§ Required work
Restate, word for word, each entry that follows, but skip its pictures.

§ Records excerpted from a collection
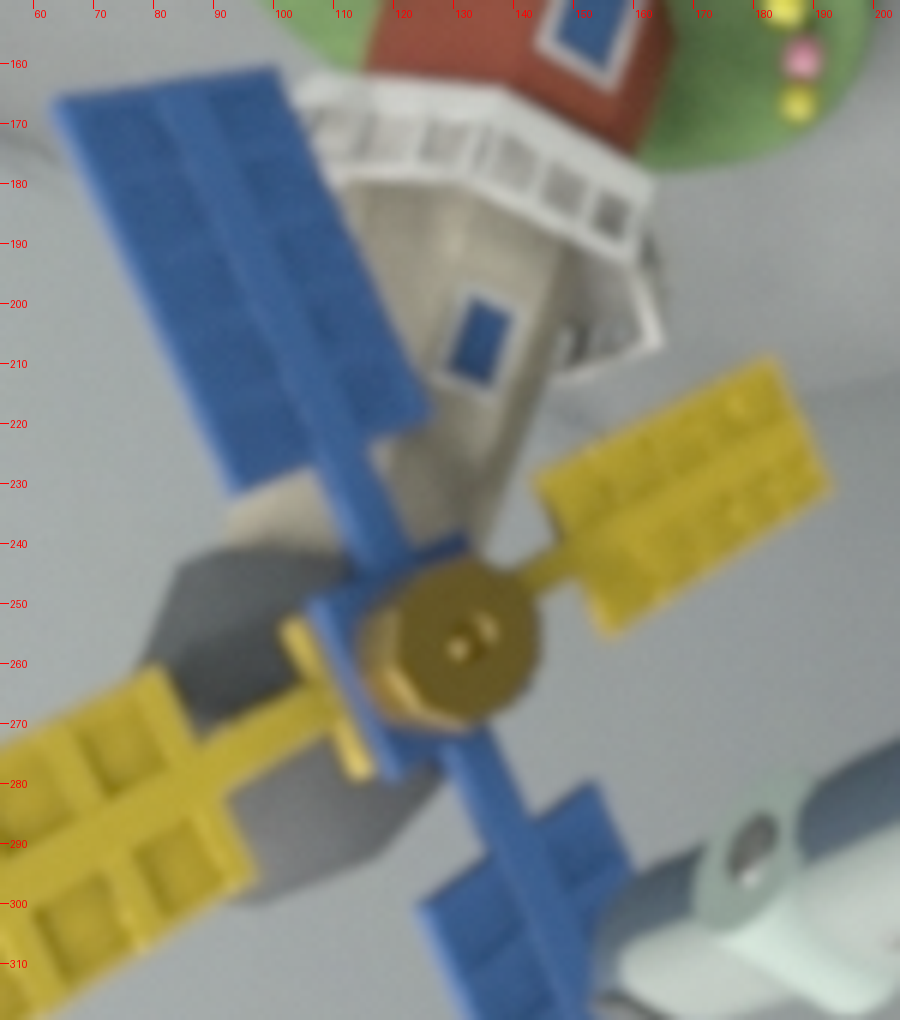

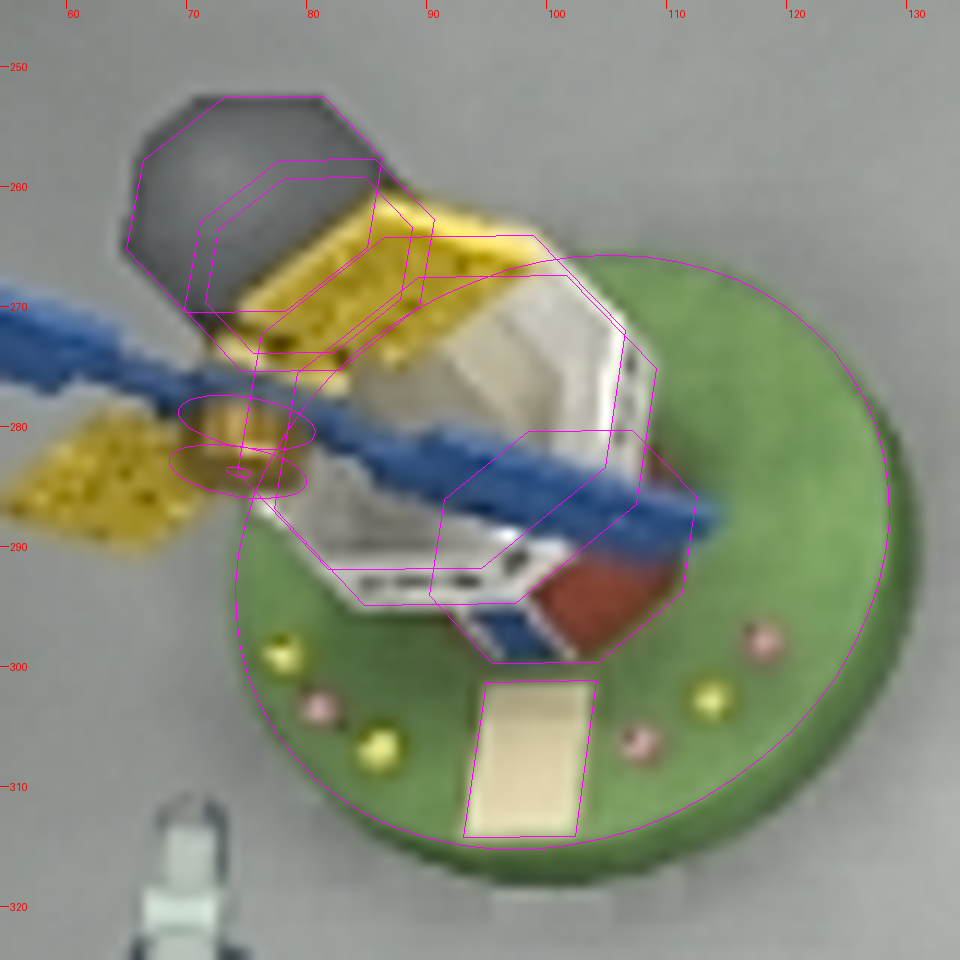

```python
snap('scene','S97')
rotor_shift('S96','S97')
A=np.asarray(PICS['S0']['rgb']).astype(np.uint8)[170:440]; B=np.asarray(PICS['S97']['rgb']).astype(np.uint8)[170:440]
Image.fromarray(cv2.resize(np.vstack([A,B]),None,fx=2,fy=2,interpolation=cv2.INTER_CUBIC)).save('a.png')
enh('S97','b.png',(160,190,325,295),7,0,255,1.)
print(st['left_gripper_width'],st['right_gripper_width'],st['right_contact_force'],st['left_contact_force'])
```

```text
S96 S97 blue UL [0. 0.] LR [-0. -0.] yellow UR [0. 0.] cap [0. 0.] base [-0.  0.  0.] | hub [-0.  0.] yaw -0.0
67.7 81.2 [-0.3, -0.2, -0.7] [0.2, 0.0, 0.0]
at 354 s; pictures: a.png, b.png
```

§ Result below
```python
snap('scene','S97')
rotor_shift('S96','S97')
A=np.asarray(PICS['S0']['rgb']).astype(np.uint8)[170:440]; B=np.asarray(PICS['S97']['rgb']).astype(np.uint8)[170:440]
Image.fromarray(cv2.resize(np.vstack([A,B]),None,fx=2,fy=2,interpolation=cv2.INTER_CUBIC)).save('a.png')
enh('S97','b.png',(160,190,325,295),7,0,255,1.)
print(st['left_gripper_width'],st['right_gripper_width'],st['right_contact_force'],st['left_contact_force'])
```

```text
S96 S97 blue UL [0. 0.] LR [-0. -0.] yellow UR [0. 0.] cap [0. 0.] base [-0.  0.  0.] | hub [-0.  0.] yaw -0.0
67.7 81.2 [-0.3, -0.2, -0.7] [0.2, 0.0, 0.0]
at 354 s; pictures: a.png, b.png
```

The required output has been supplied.